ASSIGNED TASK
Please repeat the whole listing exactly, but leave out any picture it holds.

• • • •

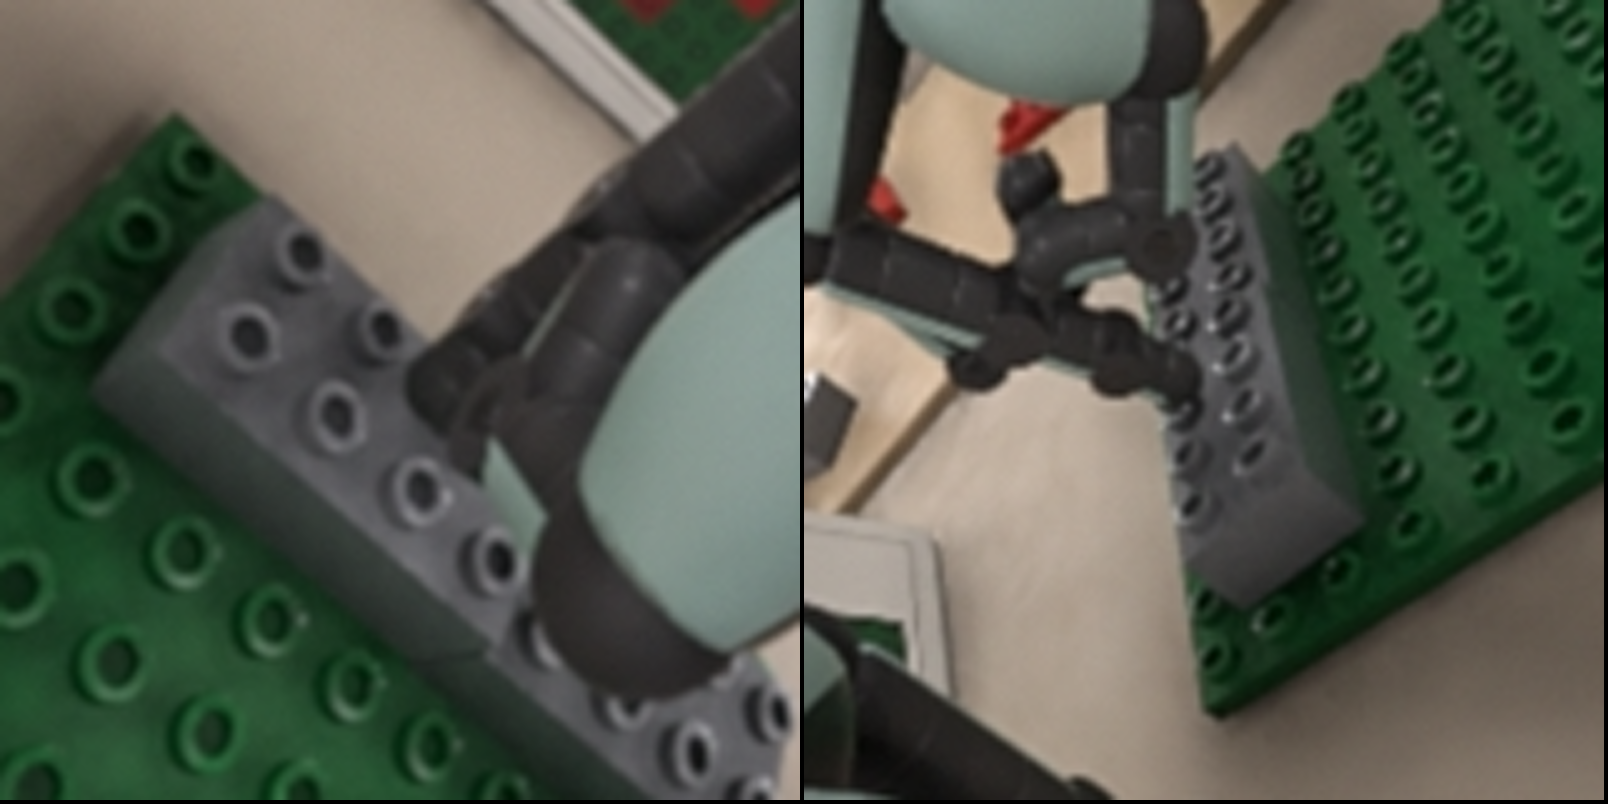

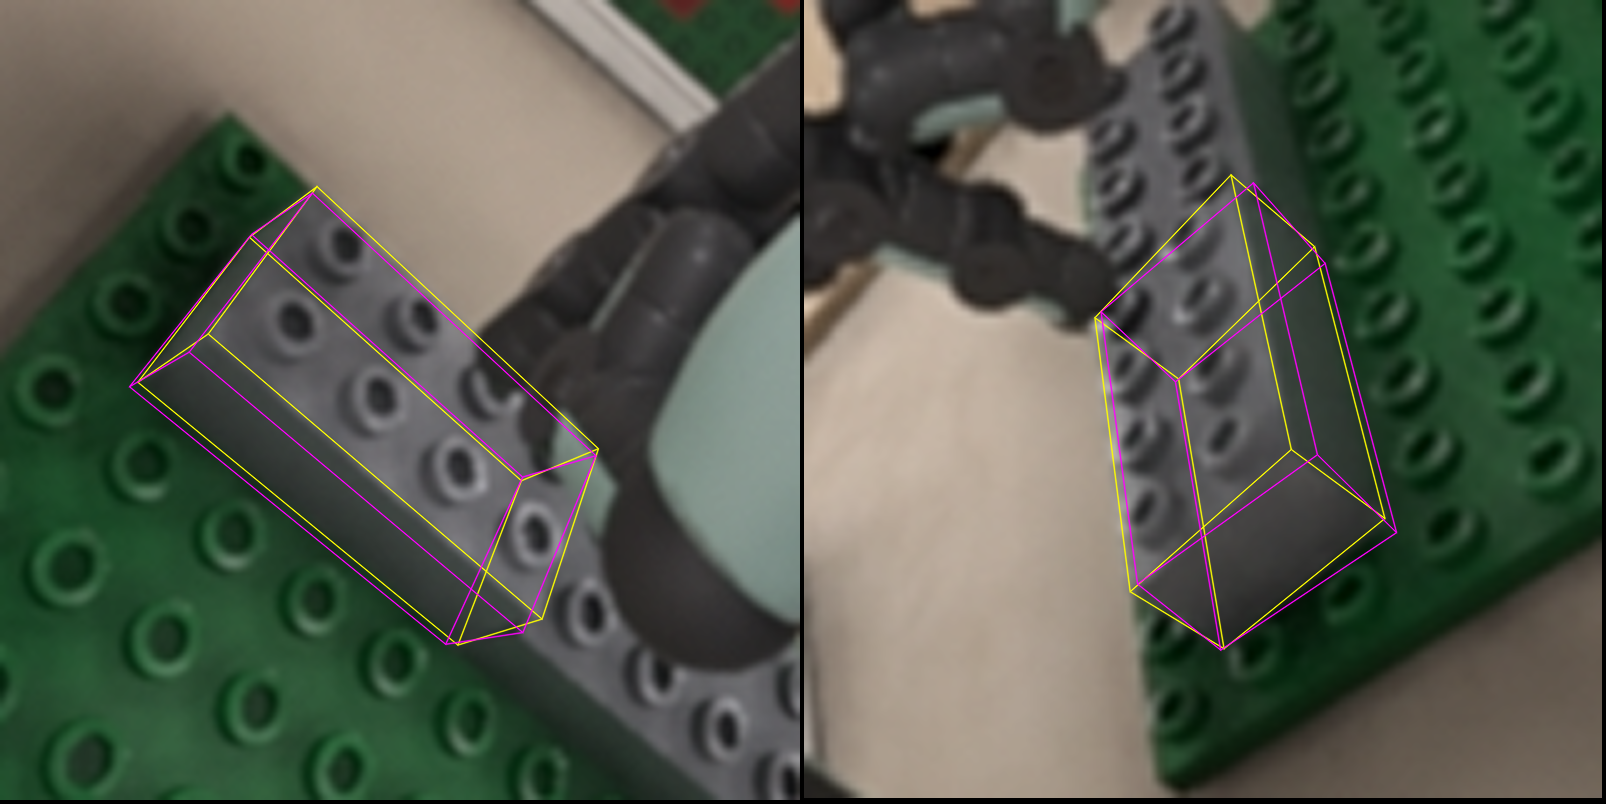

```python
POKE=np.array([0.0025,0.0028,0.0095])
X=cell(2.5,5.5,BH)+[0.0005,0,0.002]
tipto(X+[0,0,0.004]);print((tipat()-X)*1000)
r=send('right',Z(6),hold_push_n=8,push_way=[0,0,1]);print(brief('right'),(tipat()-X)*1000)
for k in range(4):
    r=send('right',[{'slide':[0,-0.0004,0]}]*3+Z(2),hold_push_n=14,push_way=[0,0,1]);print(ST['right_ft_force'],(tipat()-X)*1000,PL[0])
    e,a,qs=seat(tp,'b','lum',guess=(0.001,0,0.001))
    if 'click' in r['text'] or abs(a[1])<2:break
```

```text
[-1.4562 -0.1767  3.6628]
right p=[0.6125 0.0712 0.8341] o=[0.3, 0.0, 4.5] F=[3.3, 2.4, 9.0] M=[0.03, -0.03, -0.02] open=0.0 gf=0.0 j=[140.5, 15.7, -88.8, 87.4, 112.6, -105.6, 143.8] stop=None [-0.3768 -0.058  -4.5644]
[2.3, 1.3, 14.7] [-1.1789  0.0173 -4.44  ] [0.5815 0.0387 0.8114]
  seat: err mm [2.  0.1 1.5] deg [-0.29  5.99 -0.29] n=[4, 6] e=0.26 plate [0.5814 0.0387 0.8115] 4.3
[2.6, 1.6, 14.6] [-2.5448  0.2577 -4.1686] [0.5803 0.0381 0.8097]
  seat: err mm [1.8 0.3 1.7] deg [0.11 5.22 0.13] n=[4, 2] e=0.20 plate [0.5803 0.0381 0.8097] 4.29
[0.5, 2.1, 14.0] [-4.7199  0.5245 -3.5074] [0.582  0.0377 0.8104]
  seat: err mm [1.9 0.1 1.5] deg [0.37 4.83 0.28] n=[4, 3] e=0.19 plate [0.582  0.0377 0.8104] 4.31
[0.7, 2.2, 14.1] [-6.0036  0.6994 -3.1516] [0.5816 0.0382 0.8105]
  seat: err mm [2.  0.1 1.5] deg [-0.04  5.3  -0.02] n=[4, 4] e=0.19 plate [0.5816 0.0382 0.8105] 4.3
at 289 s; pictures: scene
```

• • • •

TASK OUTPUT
```python
POKE=np.array([0.0025,0.0028,0.0095])
X=cell(2.5,5.5,BH)+[0.0005,0,0.002]
tipto(X+[0,0,0.004]);print((tipat()-X)*1000)
r=send('right',Z(6),hold_push_n=8,push_way=[0,0,1]);print(brief('right'),(tipat()-X)*1000)
for k in range(4):
    r=send('right',[{'slide':[0,-0.0004,0]}]*3+Z(2),hold_push_n=14,push_way=[0,0,1]);print(ST['right_ft_force'],(tipat()-X)*1000,PL[0])
    e,a,qs=seat(tp,'b','lum',guess=(0.001,0,0.001))
    if 'click' in r['text'] or abs(a[1])<2:break
```

```text
[-1.4562 -0.1767  3.6628]
right p=[0.6125 0.0712 0.8341] o=[0.3, 0.0, 4.5] F=[3.3, 2.4, 9.0] M=[0.03, -0.03, -0.02] open=0.0 gf=0.0 j=[140.5, 15.7, -88.8, 87.4, 112.6, -105.6, 143.8] stop=None [-0.3768 -0.058  -4.5644]
[2.3, 1.3, 14.7] [-1.1789  0.0173 -4.44  ] [0.5815 0.0387 0.8114]
  seat: err mm [2.  0.1 1.5] deg [-0.29  5.99 -0.29] n=[4, 6] e=0.26 plate [0.5814 0.0387 0.8115] 4.3
[2.6, 1.6, 14.6] [-2.5448  0.2577 -4.1686] [0.5803 0.0381 0.8097]
  seat: err mm [1.8 0.3 1.7] deg [0.11 5.22 0.13] n=[4, 2] e=0.20 plate [0.5803 0.0381 0.8097] 4.29
[0.5, 2.1, 14.0] [-4.7199  0.5245 -3.5074] [0.582  0.0377 0.8104]
  seat: err mm [1.9 0.1 1.5] deg [0.37 4.83 0.28] n=[4, 3] e=0.19 plate [0.582  0.0377 0.8104] 4.31
[0.7, 2.2, 14.1] [-6.0036  0.6994 -3.1516] [0.5816 0.0382 0.8105]
  seat: err mm [2.  0.1 1.5] deg [-0.04  5.3  -0.02] n=[4, 4] e=0.19 plate [0.5816 0.0382 0.8105] 4.3
at 289 s; pictures: scene
```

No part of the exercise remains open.